Завершая творческую жизнь, Фет, прежде многократно формулировавший в статьях и письмах свои эстетические убеждения, еще раз, быть может, с мыслью о том, что это будут итоговые обобщения, высказал их в переписке с поэтом К. Р. - своим горячим поклонником. Не то чтобы это было задумано как некий целостный и стройный трактат, но в итоге эпистолярного диалога, содержащего эстетические размышления и советы Фета, сложилось рассуждение "о поэтическом искусстве", своего рода фетовское "De arte poetica" (именно так назывался трактат Горация, переведенный Фетом).
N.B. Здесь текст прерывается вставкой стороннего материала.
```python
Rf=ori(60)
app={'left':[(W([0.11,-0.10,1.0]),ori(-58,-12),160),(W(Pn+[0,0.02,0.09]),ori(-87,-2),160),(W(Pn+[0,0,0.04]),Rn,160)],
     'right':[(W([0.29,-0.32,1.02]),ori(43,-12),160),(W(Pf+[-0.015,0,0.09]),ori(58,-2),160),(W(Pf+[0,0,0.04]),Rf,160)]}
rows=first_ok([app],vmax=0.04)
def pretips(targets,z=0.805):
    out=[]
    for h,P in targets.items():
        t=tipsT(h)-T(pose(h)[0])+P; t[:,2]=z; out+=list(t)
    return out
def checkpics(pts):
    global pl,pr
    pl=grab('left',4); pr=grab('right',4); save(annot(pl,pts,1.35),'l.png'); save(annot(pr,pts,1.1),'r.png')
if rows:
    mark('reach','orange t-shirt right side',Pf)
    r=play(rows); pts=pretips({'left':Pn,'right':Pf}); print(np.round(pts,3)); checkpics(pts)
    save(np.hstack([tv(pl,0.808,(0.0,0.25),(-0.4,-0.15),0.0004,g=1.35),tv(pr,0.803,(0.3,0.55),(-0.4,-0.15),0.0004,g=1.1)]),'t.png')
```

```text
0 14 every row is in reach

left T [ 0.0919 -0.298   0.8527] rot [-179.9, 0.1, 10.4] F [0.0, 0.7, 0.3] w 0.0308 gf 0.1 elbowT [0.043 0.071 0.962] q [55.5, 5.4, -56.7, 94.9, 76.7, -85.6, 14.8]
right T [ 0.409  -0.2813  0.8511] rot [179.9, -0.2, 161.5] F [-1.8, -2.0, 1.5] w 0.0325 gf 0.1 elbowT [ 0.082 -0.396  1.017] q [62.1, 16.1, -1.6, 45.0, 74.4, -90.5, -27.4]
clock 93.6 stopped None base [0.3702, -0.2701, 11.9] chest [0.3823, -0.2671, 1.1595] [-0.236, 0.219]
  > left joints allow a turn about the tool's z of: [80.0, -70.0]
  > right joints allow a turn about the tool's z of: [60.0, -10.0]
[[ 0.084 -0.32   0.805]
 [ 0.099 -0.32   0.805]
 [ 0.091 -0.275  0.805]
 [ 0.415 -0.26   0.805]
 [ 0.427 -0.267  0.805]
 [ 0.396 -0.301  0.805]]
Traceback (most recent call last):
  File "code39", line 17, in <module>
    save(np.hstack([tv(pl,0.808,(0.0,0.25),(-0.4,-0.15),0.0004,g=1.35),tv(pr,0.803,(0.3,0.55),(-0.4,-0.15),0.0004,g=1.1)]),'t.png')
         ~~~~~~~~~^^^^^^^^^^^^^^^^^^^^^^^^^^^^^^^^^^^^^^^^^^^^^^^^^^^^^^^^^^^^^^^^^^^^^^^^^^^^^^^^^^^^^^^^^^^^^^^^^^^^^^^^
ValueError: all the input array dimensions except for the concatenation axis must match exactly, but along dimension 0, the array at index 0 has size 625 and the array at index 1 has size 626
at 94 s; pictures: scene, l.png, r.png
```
Речь идет не о литературе в целом, но только о поэзии, и притом - поэзии лирической. Лирическая же поэзия, по убеждению Фета, не терпит пространных, подробных описаний, - в ней все должно быть сконцентрировано вокруг лирического события, а изображение неопределенных чувств, в чем обычно упрекали "чистых поэтов", годится, по мысли Фета, только для прозы (неожиданное и очень интересное замечание). "Страдание, счастие, гнев, ужас и т.д., словом сказать, все мотивы дороги поэту как мотивы к произведению стройных и одноцентренных выпуклостей, а о том, что кто-то страдал неведомо чем, а другой при лунном свете его любил, может быть гораздо толковее разъяснено прозой, и рождается вопрос, зачем же тут стихи и рифмы? Зато пусть кто-нибудь попробует рассказать прозой любое стихотворение Гете, Пушкина, Тютчева или Гафиза" (27 декабря 1886 года) [55]. Заметим, что не только страдание, но гнев и ужас Фет считал законными темами лирики, за исключением тех произведений, в которых они имели социальное или политическое содержание.
Другой важный тезис Фета - требование сжатости и емкости лирического произведения, его индивидуальной музыкальной интонации. "Лирическое стихотворение подобно розовому шипку: чем туже свернуто, тем больше носит в себе красоты и аромата <...> Дело поэта найти тот звук, которым он хочет затронуть известную струну нашей души. Если он его сыскал, наша душа запоет ему в ответ; если же он не попал в тон, то новые поиски в том же стихотворении только повредят делу" [56].
Звук, мелодия, изначальная интонация несут предощущение главного смысла лирического произведения, непосредственно затрагивая душу.
Приближается звук. И покорна щемящему звуку
Молодеет душа, -
так начал Блок одно из своих очень близких Фету стихотворений.
Известно суждение о Фете Чайковского (тоже в письме к К. Р. от 28 августа 1888 года): "Фет, в лучшие свои минуты, выходит из пределов, указанных поэзии, и смело делает шаг в нашу область. Поэтому часто Фет напоминает мне Бетховена, но никогда Пушкина, Гете, или Байрона, или Мюссе. Подобно Бетховену, ему дана власть затрагивать такие струны нашей души, которые недоступны художникам, хотя бы и сильным, но ограниченным пределами слова. Это не просто поэт, а скорее поэт-музыкант" [57]. Чуткость Фета к музыкальности стихотворной речи была необыкновенной: "У всякого поэтического стиха, - писал он Полонскому, - есть то призрачное увеличение объема, которое существует в дрожащей струне" (21 декабря 1890 года).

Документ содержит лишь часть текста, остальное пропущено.